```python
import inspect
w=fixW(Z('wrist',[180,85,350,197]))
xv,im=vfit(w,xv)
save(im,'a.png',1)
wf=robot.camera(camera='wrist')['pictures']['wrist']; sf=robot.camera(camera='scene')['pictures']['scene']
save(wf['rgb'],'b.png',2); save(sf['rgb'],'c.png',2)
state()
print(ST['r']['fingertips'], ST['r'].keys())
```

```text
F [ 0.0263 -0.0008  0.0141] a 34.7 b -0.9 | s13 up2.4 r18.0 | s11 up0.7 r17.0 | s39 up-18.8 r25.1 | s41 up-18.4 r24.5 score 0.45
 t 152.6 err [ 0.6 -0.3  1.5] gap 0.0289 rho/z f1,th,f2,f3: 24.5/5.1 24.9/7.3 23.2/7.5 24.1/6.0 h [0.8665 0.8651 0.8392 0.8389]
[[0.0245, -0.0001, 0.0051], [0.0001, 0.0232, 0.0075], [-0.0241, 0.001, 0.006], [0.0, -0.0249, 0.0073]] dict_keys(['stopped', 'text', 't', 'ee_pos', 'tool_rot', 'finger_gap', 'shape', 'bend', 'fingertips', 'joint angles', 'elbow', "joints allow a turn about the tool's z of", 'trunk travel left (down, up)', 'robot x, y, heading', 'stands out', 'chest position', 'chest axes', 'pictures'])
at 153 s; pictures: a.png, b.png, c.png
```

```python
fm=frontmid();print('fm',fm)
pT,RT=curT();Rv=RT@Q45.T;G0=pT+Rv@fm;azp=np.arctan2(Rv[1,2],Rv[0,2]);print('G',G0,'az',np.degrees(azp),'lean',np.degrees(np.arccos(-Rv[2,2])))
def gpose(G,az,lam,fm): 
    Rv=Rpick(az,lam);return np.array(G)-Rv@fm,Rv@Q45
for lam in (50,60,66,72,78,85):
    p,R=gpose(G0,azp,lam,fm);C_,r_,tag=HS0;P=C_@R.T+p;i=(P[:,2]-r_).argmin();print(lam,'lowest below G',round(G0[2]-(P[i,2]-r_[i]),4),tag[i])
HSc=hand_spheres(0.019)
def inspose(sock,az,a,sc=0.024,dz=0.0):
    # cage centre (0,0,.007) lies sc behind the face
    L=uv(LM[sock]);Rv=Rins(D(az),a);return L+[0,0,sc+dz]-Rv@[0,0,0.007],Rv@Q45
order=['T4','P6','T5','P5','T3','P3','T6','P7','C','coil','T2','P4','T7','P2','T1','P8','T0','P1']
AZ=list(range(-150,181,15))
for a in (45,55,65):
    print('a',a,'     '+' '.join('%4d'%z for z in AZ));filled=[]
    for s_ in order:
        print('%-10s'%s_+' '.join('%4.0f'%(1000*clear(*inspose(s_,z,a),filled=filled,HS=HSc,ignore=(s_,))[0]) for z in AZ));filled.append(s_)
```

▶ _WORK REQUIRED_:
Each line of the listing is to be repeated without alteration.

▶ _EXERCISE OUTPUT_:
```python
import inspect
w=fixW(Z('wrist',[180,85,350,197]))
xv,im=vfit(w,xv)
save(im,'a.png',1)
wf=robot.camera(camera='wrist')['pictures']['wrist']; sf=robot.camera(camera='scene')['pictures']['scene']
save(wf['rgb'],'b.png',2); save(sf['rgb'],'c.png',2)
state()
print(ST['r']['fingertips'], ST['r'].keys())
```

```text
F [ 0.0263 -0.0008  0.0141] a 34.7 b -0.9 | s13 up2.4 r18.0 | s11 up0.7 r17.0 | s39 up-18.8 r25.1 | s41 up-18.4 r24.5 score 0.45
 t 152.6 err [ 0.6 -0.3  1.5] gap 0.0289 rho/z f1,th,f2,f3: 24.5/5.1 24.9/7.3 23.2/7.5 24.1/6.0 h [0.8665 0.8651 0.8392 0.8389]
[[0.0245, -0.0001, 0.0051], [0.0001, 0.0232, 0.0075], [-0.0241, 0.001, 0.006], [0.0, -0.0249, 0.0073]] dict_keys(['stopped', 'text', 't', 'ee_pos', 'tool_rot', 'finger_gap', 'shape', 'bend', 'fingertips', 'joint angles', 'elbow', "joints allow a turn about the tool's z of", 'trunk travel left (down, up)', 'robot x, y, heading', 'stands out', 'chest position', 'chest axes', 'pictures'])
at 153 s; pictures: a.png, b.png, c.png
```

```python
fm=frontmid();print('fm',fm)
pT,RT=curT();Rv=RT@Q45.T;G0=pT+Rv@fm;azp=np.arctan2(Rv[1,2],Rv[0,2]);print('G',G0,'az',np.degrees(azp),'lean',np.degrees(np.arccos(-Rv[2,2])))
def gpose(G,az,lam,fm): 
    Rv=Rpick(az,lam);return np.array(G)-Rv@fm,Rv@Q45
for lam in (50,60,66,72,78,85):
    p,R=gpose(G0,azp,lam,fm);C_,r_,tag=HS0;P=C_@R.T+p;i=(P[:,2]-r_).argmin();print(lam,'lowest below G',round(G0[2]-(P[i,2]-r_[i]),4),tag[i])
HSc=hand_spheres(0.019)
def inspose(sock,az,a,sc=0.024,dz=0.0):
    # cage centre (0,0,.007) lies sc behind the face
    L=uv(LM[sock]);Rv=Rins(D(az),a);return L+[0,0,sc+dz]-Rv@[0,0,0.007],Rv@Q45
order=['T4','P6','T5','P5','T3','P3','T6','P7','C','coil','T2','P4','T7','P2','T1','P8','T0','P1']
AZ=list(range(-150,181,15))
for a in (45,55,65):
    print('a',a,'     '+' '.join('%4d'%z for z in AZ));filled=[]
    for s_ in order:
        print('%-10s'%s_+' '.join('%4.0f'%(1000*clear(*inspose(s_,z,a),filled=filled,HS=HSc,ignore=(s_,))[0]) for z in AZ));filled.append(s_)
```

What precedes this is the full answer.